I was driving my daughter home from dance class and listening to her talk about her newest obsession: princesses.
“I need a tiara like Cinderella,” she said. “I like Cinderella. She’s very pretty and her dress is awesome and she….”
She goes on and on and on about Cinderella and I’m wondering how she knows so much about her when I’m pretty sure she’s never seen the movie. Out of curiosity, I ask a simple question:
“Sweetie, who do you like better: Cinderella or Princess Tiana?”
“Cinderella,” she says, happily.
What? Now I’m confused. In our house, Princess Tiana rules and has ruled since before the movie came out. We saw it twice in theaters, own it on Blu-Ray, and have watched it a couple times a month since its release. Her room looks like her parents actually worked on the movie and got all that stuff for free. She adores her Tiana dolls and plays with them regularly, so how did Cinderella just come in and steal the show?
Was this just some innocent ramblings of a child or something more? I had flashes of the “black doll/white doll” experiments in my head and wondered if that was in fact what was going on.
“Why do you like Cinderella?” I ask.
“Because she’s pretty.”
“Is Princess Tiana pretty?”
“Yeah, she’s pretty, too.”
“So wouldn’t you want to be like Princess Tiana?”
“No, I want to be Cinderella.”
Hmm…ok.I personally liked The Princess and the Frog because it was about a woman who had a dream of opening a restaurant. She worked hard and wished on a couple stars, and finally got that restaurant, along with the man of her dreams. Cinderella, on the other hand, was mistreated by everyone she knew and was pursued by a dude who wouldn’t have even known what she looked like if she didn’t leave that glass slipper behind. But of course, my daughter is 4 and isn’t thinking of the nuances of the movie. She just enjoys a good story. Plus, Tiana spent most of the movie as a frog. Nothing too princess-y about that.

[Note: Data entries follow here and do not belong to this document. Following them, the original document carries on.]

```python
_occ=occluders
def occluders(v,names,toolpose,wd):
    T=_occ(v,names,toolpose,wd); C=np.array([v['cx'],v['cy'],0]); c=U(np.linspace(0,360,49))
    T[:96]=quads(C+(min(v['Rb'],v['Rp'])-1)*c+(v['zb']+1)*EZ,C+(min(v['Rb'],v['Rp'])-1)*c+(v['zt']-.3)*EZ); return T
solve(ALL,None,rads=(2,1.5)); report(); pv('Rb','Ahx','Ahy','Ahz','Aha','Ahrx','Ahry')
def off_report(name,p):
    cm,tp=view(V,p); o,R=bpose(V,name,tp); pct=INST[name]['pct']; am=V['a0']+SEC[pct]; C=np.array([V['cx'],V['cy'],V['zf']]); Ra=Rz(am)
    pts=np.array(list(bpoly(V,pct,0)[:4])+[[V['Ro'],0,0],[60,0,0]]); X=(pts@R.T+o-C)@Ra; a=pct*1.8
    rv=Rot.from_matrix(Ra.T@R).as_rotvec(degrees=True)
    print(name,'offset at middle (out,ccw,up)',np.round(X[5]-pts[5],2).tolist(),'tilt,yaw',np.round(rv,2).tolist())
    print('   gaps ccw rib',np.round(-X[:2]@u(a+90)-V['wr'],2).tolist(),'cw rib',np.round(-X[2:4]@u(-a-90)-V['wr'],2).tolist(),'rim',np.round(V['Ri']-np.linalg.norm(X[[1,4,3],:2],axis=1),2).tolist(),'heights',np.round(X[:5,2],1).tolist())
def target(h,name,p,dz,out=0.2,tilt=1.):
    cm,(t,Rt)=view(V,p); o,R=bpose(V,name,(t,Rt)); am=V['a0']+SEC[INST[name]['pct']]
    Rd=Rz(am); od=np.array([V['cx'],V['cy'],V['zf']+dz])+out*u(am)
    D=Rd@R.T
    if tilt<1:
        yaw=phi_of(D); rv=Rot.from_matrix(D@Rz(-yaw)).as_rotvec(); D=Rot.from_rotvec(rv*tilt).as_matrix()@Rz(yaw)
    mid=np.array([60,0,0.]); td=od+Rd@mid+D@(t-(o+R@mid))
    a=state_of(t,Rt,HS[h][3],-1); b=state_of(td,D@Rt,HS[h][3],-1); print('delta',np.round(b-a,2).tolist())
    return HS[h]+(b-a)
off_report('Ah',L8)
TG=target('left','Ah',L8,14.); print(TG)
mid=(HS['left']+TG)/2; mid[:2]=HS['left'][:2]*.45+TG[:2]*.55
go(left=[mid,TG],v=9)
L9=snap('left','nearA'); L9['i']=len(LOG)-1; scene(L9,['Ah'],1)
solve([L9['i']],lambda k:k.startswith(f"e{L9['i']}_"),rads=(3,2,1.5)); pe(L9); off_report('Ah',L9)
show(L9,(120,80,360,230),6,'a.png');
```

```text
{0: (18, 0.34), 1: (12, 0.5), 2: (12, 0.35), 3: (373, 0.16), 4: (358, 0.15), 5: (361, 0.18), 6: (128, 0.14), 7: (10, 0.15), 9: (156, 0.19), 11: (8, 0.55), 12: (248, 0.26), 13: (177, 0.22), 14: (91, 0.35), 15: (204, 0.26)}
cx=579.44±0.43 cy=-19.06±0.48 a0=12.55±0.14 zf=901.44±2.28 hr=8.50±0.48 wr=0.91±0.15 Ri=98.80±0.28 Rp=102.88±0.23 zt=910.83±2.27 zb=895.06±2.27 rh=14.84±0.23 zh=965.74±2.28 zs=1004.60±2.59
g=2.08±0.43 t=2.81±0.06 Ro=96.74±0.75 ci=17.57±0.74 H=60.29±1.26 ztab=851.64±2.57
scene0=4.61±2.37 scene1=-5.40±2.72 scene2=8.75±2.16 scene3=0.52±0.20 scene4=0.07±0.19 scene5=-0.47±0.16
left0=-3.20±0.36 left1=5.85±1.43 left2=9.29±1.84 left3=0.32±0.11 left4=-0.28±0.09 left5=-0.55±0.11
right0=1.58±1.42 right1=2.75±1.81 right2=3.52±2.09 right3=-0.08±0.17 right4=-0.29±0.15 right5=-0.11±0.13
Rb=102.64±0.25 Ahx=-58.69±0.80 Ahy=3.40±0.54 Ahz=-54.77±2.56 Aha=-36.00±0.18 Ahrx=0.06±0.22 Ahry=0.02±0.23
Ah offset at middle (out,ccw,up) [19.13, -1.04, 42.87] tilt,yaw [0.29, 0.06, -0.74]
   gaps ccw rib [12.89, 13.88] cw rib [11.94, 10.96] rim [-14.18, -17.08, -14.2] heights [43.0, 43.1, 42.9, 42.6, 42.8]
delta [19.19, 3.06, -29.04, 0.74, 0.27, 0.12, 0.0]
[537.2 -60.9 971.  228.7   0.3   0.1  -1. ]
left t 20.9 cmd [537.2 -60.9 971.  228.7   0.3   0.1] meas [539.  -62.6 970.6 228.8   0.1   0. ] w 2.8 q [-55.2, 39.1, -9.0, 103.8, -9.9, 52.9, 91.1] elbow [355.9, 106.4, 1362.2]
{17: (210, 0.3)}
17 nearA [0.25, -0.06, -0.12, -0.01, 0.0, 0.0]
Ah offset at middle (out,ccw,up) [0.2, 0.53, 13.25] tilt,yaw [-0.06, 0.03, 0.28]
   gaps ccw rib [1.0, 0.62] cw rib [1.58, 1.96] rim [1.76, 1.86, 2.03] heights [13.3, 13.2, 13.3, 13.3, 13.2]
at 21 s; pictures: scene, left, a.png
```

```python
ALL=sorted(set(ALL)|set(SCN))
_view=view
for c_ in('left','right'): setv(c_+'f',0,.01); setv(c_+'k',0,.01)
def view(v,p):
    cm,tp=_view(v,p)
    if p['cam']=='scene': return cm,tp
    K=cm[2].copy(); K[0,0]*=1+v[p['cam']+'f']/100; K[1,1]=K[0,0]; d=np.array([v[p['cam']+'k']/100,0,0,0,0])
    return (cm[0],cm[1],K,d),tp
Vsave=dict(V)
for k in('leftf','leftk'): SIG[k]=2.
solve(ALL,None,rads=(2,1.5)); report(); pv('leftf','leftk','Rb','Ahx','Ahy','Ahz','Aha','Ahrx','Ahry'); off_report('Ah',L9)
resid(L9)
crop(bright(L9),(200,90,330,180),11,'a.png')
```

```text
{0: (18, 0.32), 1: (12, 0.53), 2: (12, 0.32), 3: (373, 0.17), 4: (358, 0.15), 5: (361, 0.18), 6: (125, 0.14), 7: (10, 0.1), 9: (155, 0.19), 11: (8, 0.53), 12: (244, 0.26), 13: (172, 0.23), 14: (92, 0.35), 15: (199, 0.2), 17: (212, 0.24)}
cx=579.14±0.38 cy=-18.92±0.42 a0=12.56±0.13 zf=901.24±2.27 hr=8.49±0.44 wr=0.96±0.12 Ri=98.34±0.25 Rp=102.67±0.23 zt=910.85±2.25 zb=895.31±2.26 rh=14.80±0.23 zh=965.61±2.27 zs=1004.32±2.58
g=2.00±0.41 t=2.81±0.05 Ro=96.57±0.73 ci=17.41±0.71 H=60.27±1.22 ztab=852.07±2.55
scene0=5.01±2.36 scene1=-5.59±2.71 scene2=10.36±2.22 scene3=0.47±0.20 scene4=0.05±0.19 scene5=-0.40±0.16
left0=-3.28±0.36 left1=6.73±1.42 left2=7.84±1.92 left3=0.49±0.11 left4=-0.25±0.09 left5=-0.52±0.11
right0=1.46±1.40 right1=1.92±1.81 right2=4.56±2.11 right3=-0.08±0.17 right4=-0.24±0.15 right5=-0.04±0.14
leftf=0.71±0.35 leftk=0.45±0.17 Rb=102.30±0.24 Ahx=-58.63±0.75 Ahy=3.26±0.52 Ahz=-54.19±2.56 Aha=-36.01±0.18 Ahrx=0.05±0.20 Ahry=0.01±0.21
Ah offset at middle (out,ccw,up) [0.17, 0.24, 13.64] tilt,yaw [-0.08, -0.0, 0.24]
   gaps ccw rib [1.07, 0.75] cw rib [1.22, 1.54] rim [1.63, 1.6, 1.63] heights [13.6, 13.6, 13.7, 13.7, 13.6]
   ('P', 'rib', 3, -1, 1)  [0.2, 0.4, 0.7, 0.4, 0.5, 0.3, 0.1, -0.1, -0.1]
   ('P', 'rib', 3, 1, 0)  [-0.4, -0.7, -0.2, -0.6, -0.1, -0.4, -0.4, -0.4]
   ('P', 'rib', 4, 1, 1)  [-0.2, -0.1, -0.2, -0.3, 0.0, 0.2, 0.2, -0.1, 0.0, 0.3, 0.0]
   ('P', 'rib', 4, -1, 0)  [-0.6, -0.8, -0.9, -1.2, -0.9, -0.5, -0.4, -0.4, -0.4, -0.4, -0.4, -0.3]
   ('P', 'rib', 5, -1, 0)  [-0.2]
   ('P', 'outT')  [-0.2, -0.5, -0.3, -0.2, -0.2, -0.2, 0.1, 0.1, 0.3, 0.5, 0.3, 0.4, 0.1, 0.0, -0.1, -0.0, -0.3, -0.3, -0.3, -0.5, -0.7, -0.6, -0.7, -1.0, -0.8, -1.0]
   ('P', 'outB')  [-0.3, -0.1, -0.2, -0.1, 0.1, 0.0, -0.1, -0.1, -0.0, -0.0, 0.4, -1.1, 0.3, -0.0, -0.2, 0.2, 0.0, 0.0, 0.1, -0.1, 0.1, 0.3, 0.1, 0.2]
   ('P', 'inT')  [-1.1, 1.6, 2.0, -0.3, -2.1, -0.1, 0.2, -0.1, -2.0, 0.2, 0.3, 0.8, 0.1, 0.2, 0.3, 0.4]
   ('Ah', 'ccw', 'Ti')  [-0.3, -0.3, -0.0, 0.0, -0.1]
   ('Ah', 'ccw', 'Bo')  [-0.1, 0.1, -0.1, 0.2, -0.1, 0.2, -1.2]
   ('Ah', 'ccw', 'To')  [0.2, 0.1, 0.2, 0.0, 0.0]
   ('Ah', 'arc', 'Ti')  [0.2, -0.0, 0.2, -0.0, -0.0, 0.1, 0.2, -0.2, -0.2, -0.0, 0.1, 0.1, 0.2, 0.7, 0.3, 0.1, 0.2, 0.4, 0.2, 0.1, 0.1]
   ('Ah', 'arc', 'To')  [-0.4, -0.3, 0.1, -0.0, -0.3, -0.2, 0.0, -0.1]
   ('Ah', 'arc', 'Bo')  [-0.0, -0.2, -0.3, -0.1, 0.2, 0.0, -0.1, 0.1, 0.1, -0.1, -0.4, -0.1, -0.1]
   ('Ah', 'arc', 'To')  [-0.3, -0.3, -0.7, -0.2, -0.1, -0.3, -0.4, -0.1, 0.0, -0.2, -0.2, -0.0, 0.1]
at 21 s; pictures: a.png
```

Again, I had to circle back. When did she even see Cinderella? I asked her.
Turns out, it was during an episode of the PBS Kids show, Super Why. In that episode, Cinderella wanted to go to the ball but didn’t have a ball gown or a fancy carriage, so her friends told her to just be herself and go without one. Wow. Maybe I ought to give my daughter more credit. She’s already soaking up more than I thought she would have.
Even still, I used that conversation as a jumping off point to reinforce what I already tell my daughter: That beauty is in the eye of the beholder and there is no law saying that anyone is automatically more beautiful than anyone else. Brown skin is beautiful; thick, curly hair is beautiful; deep brown eyes are beautiful.
I also make it a point to tell her that being smart, considerate and passionate about your dreams will get you very far in life. (Something that Princess Tiana had in abundance. I’m just sayin’.)
I’ve never discouraged her from playing “princess” or watching princess movies, but I also pay attention to the underlying themes within. I try to expose her to a variety of media images that I’ve carefully selected. Women who are strong, intelligent, kind, compassionate””those are the images I want my daughter to be inundated with. I guess I sit somewhere on the fence when it comes to the “princess culture.”
Do you think fantasizing about being a princess is harmful or just plain innocent fun?